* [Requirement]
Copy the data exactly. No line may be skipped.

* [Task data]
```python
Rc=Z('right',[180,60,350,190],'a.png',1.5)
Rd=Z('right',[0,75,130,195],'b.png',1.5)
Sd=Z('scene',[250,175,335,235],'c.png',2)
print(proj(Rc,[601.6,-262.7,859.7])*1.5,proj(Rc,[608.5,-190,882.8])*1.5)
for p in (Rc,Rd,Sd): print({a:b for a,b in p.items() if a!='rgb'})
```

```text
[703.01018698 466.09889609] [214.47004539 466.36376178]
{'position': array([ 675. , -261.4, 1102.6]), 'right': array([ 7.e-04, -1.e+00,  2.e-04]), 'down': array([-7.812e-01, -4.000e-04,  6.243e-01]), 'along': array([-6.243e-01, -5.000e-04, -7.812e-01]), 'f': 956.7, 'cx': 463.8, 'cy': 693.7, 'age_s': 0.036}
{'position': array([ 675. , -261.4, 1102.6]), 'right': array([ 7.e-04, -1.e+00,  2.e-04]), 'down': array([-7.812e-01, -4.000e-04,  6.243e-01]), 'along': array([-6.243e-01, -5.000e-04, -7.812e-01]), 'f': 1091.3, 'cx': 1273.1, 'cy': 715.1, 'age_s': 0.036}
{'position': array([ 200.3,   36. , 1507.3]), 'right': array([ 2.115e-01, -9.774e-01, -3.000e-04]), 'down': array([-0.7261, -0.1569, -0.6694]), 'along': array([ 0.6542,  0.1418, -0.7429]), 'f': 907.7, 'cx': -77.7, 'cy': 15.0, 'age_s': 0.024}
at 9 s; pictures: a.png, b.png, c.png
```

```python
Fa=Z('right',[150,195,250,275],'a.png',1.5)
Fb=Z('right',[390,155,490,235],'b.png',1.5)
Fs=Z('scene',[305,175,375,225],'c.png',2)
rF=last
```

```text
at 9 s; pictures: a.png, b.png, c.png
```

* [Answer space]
```python
Rc=Z('right',[180,60,350,190],'a.png',1.5)
Rd=Z('right',[0,75,130,195],'b.png',1.5)
Sd=Z('scene',[250,175,335,235],'c.png',2)
print(proj(Rc,[601.6,-262.7,859.7])*1.5,proj(Rc,[608.5,-190,882.8])*1.5)
for p in (Rc,Rd,Sd): print({a:b for a,b in p.items() if a!='rgb'})
```

```text
[703.01018698 466.09889609] [214.47004539 466.36376178]
{'position': array([ 675. , -261.4, 1102.6]), 'right': array([ 7.e-04, -1.e+00,  2.e-04]), 'down': array([-7.812e-01, -4.000e-04,  6.243e-01]), 'along': array([-6.243e-01, -5.000e-04, -7.812e-01]), 'f': 956.7, 'cx': 463.8, 'cy': 693.7, 'age_s': 0.036}
{'position': array([ 675. , -261.4, 1102.6]), 'right': array([ 7.e-04, -1.e+00,  2.e-04]), 'down': array([-7.812e-01, -4.000e-04,  6.243e-01]), 'along': array([-6.243e-01, -5.000e-04, -7.812e-01]), 'f': 1091.3, 'cx': 1273.1, 'cy': 715.1, 'age_s': 0.036}
{'position': array([ 200.3,   36. , 1507.3]), 'right': array([ 2.115e-01, -9.774e-01, -3.000e-04]), 'down': array([-0.7261, -0.1569, -0.6694]), 'along': array([ 0.6542,  0.1418, -0.7429]), 'f': 907.7, 'cx': -77.7, 'cy': 15.0, 'age_s': 0.024}
at 9 s; pictures: a.png, b.png, c.png
```

```python
Fa=Z('right',[150,195,250,275],'a.png',1.5)
Fb=Z('right',[390,155,490,235],'b.png',1.5)
Fs=Z('scene',[305,175,375,225],'c.png',2)
rF=last
```

```text
at 9 s; pictures: a.png, b.png, c.png
```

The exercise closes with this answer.